Roland Heiler: Unsere Muttergesellschaft Porsche macht vor, wie man beides perfekt verbinden kann. Ich finde es wirklich fantastisch, dass Porsche das Thema Elektromobilität so vorantreibt. Ich fahre selbst einen Porsche Taycan.

Tristan Horx: Ich bin auch schon immer mit Hybrid- oder Elektroantrieb unterwegs. Ich bin mal mit meinem Elektroauto sehr flott an jemandem vorbeigefahren. Der hat mich beleidigt, weil ich ausgerechnet mit einem Elektroauto schneller war als er. In diesem Moment wusste ich, dass das Rennen um die nächste Technologie längst gelaufen ist. Ich sehe das Thema Elektromobilität aber nicht einseitig. Am Ende haben wir alle Spaß an Geschwindigkeit und Beschleunigung. Das ist ein Teil der Fahr-Experience.

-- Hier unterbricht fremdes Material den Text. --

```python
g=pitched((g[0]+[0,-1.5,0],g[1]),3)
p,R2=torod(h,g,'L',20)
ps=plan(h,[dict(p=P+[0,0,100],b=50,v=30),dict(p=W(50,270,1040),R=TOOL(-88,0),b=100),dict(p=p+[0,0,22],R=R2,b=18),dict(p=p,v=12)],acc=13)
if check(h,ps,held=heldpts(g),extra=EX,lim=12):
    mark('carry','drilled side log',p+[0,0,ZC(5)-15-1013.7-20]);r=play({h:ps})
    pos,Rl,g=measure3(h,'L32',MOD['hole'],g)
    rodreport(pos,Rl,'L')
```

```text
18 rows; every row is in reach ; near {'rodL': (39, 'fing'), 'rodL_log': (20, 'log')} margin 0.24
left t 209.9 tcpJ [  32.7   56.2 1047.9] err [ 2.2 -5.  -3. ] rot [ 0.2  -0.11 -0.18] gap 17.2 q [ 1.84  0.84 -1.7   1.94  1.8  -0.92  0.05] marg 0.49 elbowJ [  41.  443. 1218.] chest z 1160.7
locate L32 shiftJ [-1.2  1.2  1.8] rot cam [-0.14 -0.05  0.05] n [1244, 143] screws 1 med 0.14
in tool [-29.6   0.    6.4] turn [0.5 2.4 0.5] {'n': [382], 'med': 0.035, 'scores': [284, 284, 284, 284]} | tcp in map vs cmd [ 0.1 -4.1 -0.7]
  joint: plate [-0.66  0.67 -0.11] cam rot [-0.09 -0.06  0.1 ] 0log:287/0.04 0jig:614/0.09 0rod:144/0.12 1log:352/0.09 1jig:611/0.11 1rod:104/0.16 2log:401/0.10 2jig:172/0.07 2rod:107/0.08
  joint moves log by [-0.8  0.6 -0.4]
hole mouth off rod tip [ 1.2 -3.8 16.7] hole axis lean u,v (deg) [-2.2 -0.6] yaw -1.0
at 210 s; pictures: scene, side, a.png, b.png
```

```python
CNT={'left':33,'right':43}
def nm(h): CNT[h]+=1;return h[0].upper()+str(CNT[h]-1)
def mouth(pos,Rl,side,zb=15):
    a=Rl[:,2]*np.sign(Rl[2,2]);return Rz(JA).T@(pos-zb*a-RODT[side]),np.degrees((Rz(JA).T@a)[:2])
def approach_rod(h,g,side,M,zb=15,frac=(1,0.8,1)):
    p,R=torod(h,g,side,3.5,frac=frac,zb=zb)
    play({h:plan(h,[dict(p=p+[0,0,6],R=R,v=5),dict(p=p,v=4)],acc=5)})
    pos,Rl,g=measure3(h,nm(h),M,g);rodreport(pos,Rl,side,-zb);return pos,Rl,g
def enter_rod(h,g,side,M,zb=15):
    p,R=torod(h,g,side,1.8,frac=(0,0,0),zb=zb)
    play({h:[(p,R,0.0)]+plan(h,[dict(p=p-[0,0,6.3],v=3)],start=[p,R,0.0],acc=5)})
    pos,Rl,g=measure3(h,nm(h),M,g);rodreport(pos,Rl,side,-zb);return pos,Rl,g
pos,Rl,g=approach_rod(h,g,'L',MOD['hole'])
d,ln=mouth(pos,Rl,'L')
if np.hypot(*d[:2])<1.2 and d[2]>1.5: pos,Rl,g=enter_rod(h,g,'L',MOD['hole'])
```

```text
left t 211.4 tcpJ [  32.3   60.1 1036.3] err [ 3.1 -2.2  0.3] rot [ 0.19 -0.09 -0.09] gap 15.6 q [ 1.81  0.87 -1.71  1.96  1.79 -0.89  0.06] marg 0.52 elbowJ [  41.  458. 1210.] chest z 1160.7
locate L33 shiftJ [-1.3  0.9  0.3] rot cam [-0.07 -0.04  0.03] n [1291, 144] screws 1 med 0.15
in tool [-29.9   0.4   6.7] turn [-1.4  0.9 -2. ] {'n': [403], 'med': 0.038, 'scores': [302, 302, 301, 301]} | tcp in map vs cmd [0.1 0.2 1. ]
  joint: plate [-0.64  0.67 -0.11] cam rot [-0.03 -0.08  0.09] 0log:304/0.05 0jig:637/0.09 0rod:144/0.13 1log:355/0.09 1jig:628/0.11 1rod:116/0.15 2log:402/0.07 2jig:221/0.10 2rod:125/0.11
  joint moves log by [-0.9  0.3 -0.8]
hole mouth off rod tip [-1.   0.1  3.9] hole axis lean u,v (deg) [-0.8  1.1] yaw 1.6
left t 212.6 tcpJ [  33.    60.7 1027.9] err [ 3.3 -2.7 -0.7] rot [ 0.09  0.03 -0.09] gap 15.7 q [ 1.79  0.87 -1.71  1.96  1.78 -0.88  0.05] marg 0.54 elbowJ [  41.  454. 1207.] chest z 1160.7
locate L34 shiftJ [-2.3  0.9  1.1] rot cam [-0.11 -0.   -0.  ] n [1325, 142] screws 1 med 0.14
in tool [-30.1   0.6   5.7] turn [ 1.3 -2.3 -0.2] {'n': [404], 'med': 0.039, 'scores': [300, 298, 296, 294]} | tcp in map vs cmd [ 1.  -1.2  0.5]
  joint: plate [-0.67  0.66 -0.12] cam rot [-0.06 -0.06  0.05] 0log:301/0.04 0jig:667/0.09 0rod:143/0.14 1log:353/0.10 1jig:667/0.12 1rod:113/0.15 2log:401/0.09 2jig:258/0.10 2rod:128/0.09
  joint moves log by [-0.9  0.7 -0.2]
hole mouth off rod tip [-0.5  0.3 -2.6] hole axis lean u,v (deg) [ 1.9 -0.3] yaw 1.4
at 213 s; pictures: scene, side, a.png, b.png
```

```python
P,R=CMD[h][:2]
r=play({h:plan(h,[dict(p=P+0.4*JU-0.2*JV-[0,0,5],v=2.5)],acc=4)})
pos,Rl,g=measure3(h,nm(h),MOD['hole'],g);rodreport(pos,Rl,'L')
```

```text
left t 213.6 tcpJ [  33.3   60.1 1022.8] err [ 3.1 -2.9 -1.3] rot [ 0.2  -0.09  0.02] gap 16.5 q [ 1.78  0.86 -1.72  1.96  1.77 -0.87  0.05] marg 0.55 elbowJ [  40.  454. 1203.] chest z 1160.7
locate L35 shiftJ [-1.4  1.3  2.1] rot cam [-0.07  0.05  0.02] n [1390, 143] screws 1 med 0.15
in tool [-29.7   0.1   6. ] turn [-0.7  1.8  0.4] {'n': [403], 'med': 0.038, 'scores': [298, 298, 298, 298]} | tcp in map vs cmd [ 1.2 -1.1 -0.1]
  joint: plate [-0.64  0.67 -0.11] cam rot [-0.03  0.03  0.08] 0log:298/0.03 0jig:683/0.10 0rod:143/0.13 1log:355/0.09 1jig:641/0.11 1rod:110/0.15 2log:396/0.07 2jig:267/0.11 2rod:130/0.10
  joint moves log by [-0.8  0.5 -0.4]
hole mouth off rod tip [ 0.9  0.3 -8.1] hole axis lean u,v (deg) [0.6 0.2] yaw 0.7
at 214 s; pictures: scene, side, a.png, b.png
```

Roland Heiler: Ich finde, es kommt immer auf die Balance an. Meine Frau und ich haben zum Beispiel unseren Fleischkonsum reduziert. Das fällt uns gar nicht schwer, und wir tragen etwas Positives zum Klimawandel bei. Das betrifft auch das Thema Reisen: Neuerdings unterhält man sich in Business-Meetings über große Distanzen hinweg, ohne dafür ins Flugzeug zu steigen. Ich will aber weiterhin mit meinem Oldtimer fahren. Da ist die Dosis für mich vertretbar. Ich wäre traurig, wenn die historischen Fahrzeuge verschwinden. Sie sind für mich eine kulturelle Bereicherung.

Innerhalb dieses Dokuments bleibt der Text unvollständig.